まあ、こういうのを設けておけば、意外にもガス抜きになるのが強いわよね。
「浩介くん、テーブルの方はどうかしら?」
「あーテーブルというよりも、結構道中道中で声をかけられてるよ」
浩介くんがやや苦笑い気味に話す。
まあ、社長とは言ってもまだ若い会社だからね。
「あらそうなのね。あたしは特にそういうことはないかな?」
「あーうん、優子ちゃんはほら、俺がいるじゃない? 男性社員は声かけにくいって」
「あはは、そうだったわね……」
男なら、男の嫉妬をよく知っている。
あたしの場合、単に会社の常務取締役というだけではなく、社長夫人でもある。
男性社員がそんな人に声をかけたら、社長にどんな報復をされるか分かったものじゃないと警戒するのも当然だった。
「俺も、女性社員は誰も声をかけようとはしねえしな。まあ、そんなもんだろ?」
「あーうん、そうよね。あたしも嫉妬深いと言えば嫉妬深いし」
愛するが故の嫉妬だけど、外野から見れば「触らぬ神に祟りなし」となるのは当然だ。
実の所を言うと、あたしが嫉妬しても浩介くんが嫉妬しても、後ですることは同じなんだけどね。

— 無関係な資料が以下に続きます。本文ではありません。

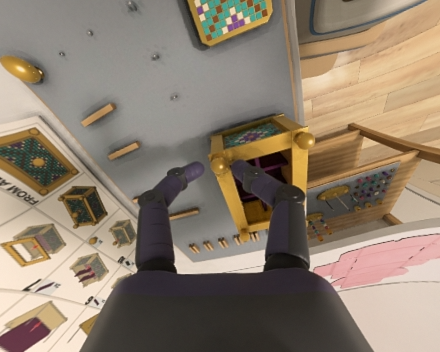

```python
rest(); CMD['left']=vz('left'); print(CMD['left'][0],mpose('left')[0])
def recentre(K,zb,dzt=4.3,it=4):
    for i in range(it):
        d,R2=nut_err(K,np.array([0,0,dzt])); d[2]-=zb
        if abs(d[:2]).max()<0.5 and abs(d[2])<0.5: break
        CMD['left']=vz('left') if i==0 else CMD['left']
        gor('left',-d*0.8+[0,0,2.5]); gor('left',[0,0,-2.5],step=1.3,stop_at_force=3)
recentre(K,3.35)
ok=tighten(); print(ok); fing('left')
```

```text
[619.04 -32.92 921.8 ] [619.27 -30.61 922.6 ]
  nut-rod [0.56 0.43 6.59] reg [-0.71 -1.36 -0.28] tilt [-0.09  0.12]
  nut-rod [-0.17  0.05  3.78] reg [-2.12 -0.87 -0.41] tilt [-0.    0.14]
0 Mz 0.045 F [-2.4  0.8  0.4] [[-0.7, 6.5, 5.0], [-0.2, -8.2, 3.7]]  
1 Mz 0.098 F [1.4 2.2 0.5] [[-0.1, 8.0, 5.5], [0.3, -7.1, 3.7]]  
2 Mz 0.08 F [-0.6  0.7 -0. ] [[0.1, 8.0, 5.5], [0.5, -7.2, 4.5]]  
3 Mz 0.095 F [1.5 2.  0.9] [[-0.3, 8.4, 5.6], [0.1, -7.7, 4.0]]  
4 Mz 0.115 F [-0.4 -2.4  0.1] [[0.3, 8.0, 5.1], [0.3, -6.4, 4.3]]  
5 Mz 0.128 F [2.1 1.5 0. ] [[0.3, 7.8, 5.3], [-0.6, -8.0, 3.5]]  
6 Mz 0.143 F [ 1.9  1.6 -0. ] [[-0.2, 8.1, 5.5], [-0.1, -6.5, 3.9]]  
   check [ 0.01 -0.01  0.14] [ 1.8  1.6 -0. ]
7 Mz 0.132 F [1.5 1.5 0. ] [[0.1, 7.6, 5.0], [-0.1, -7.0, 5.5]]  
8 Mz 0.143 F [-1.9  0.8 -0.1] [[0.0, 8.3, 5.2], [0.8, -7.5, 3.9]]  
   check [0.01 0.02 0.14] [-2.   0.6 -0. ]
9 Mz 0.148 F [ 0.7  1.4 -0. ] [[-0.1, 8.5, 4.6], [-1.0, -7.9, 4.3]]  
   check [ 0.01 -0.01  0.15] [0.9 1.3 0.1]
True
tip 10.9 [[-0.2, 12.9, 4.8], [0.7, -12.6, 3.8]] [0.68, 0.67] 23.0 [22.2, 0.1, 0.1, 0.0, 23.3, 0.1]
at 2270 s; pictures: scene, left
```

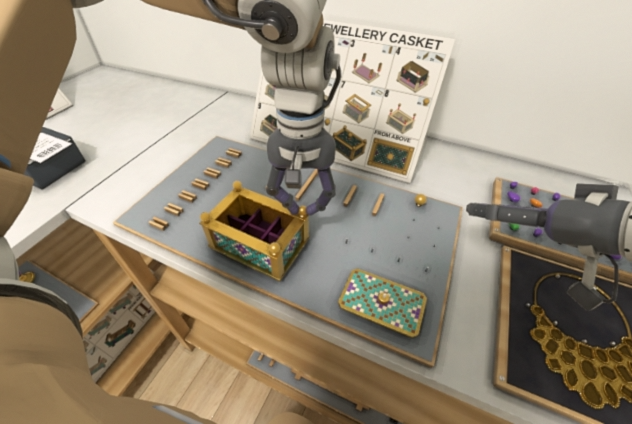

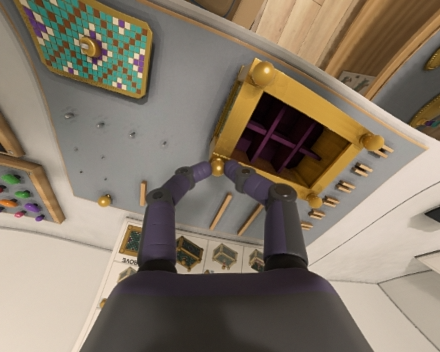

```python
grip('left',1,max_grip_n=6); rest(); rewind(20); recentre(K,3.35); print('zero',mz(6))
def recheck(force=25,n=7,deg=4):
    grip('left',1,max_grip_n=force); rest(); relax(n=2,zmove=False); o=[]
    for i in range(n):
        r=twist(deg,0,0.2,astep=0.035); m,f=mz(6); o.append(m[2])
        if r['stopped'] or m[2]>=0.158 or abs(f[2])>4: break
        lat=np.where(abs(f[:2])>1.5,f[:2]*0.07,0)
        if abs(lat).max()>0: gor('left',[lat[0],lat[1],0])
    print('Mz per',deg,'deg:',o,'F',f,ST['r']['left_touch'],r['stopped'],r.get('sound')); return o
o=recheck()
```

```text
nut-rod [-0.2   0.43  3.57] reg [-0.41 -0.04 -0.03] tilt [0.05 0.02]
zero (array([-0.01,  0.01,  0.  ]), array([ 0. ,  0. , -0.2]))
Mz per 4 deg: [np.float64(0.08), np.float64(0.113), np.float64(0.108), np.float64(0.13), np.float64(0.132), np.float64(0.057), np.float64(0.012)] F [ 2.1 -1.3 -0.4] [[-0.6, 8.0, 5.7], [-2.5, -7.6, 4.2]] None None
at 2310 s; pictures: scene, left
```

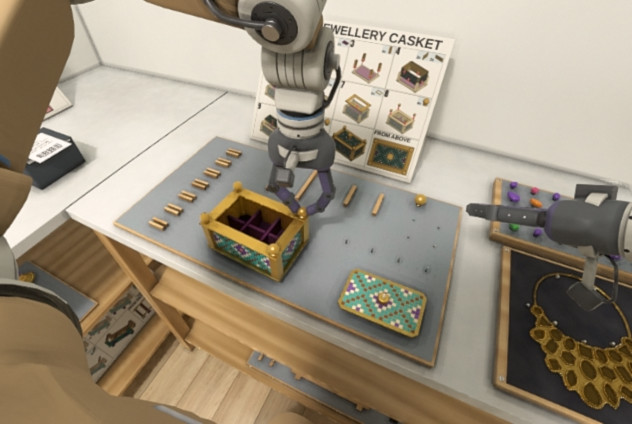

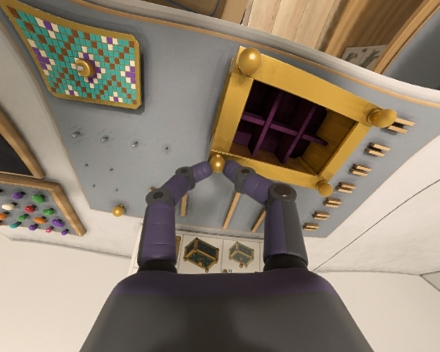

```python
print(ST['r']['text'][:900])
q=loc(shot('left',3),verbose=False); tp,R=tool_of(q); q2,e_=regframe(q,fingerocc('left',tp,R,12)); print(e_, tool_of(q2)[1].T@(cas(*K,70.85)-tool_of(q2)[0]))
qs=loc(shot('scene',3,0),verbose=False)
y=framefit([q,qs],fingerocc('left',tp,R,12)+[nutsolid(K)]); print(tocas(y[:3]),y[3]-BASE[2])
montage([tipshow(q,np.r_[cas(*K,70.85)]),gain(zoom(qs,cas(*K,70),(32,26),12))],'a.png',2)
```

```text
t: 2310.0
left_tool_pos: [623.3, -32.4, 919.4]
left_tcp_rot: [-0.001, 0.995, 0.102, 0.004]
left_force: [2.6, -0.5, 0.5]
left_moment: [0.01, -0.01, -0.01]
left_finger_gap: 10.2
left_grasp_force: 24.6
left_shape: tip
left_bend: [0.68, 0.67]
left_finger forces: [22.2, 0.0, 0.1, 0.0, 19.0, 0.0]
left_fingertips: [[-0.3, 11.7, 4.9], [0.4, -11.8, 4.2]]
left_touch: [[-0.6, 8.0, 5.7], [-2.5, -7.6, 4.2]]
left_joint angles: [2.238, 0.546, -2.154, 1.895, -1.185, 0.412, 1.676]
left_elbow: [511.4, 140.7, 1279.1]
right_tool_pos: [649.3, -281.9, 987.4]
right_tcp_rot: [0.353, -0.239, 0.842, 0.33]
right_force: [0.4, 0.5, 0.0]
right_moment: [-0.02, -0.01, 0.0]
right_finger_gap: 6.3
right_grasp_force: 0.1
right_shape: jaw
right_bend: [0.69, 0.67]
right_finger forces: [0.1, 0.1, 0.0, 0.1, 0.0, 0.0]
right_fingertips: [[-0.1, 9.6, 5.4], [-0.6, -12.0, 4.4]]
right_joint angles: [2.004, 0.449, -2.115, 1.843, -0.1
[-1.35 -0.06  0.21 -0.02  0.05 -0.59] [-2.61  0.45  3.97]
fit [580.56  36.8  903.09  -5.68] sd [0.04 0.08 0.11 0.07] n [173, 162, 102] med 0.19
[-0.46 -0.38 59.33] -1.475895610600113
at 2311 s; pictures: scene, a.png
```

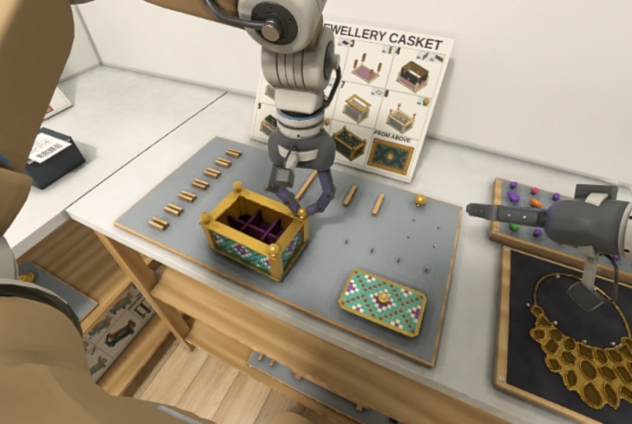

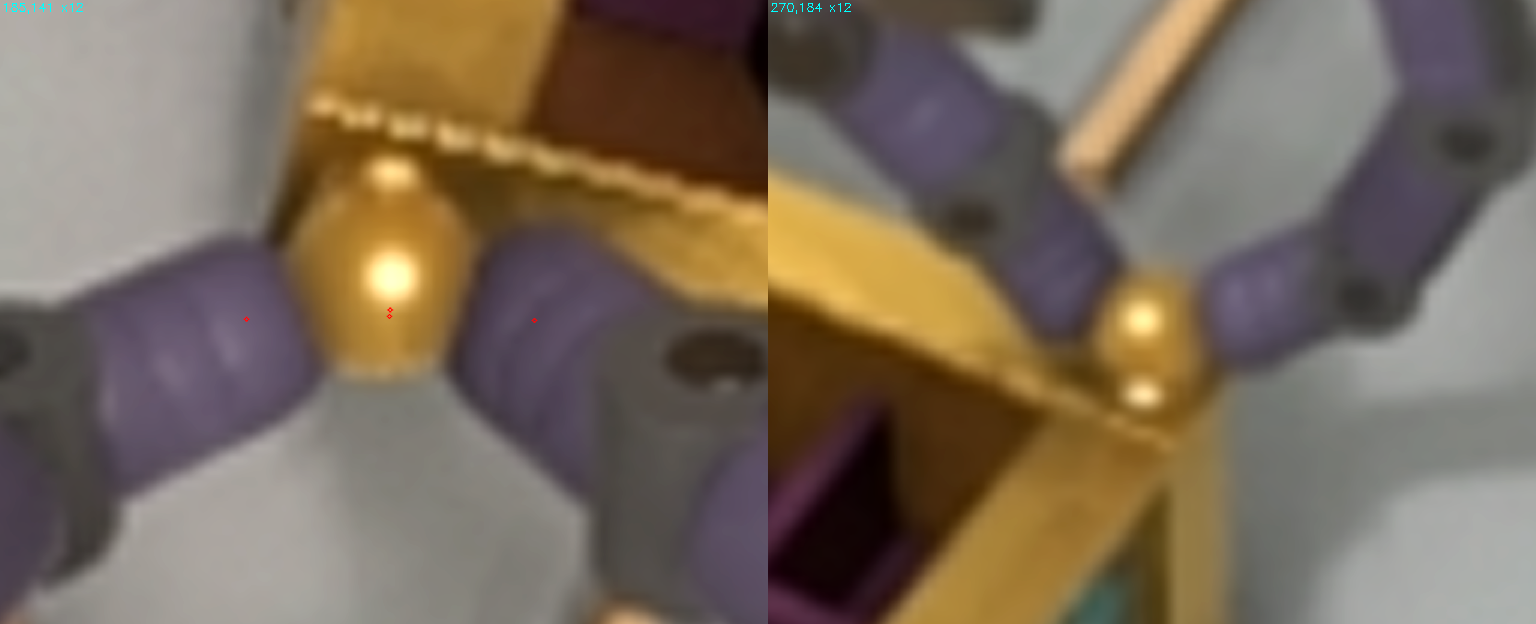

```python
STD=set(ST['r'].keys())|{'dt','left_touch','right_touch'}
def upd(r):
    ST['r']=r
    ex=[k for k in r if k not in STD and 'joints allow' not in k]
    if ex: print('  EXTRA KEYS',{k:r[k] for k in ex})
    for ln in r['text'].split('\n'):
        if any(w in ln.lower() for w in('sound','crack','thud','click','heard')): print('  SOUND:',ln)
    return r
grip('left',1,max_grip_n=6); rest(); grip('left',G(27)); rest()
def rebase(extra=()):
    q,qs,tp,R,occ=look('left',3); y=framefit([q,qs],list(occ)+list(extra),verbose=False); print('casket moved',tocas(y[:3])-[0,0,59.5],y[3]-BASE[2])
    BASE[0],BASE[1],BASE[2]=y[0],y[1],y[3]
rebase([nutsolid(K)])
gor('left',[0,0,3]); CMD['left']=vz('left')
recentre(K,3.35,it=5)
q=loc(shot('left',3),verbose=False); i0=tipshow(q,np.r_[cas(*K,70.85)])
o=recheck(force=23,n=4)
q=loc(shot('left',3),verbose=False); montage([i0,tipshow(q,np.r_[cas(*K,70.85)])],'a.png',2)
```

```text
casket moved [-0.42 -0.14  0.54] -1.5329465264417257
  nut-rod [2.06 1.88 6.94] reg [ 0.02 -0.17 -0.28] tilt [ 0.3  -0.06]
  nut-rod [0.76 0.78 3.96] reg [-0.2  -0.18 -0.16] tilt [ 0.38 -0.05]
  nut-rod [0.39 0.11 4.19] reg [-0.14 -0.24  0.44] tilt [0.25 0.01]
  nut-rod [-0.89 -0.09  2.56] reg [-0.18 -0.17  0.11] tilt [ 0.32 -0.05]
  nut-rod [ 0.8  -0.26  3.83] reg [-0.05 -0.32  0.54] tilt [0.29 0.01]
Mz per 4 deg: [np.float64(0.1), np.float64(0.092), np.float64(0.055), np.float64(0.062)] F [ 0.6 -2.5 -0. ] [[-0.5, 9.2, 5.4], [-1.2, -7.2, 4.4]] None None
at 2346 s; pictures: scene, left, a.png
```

「そうそう、もし更に人が増えて多忙になったら秘書が必要になると思うんだけど」
「あーうん、男性限定で求人出して。理由欄に、『妻が大変嫉妬深いため』って書けば大丈夫よ」
つまり、女性であるあたしが浩介くんに対して圧力をかけたという形にしておけば問題はない。
そう理由に書いておけば、よっぽど頭おかしい人じゃない限り、求人に出そうとは思わない。
それに、蓬莱カンパニーに逆らうとどういうことになるかは、日本人なら皆知っているはずだものね。
「あはははは……うん、そうしてみるよ」
どっちにしても、あたしが嫉妬するということにしておけば、世間から非難を浴びるにしても、あたし個人に浴びせられるだけで済む。
「いやいや篠原さん。それじゃあ甘いわよ」
あたしたちが話している横から、よく見知った声が聞こえてきた。
あたしが振り返り、浩介くんがあたしの向こう側に視線を移す。
そこに立っていたのは、永原先生だった。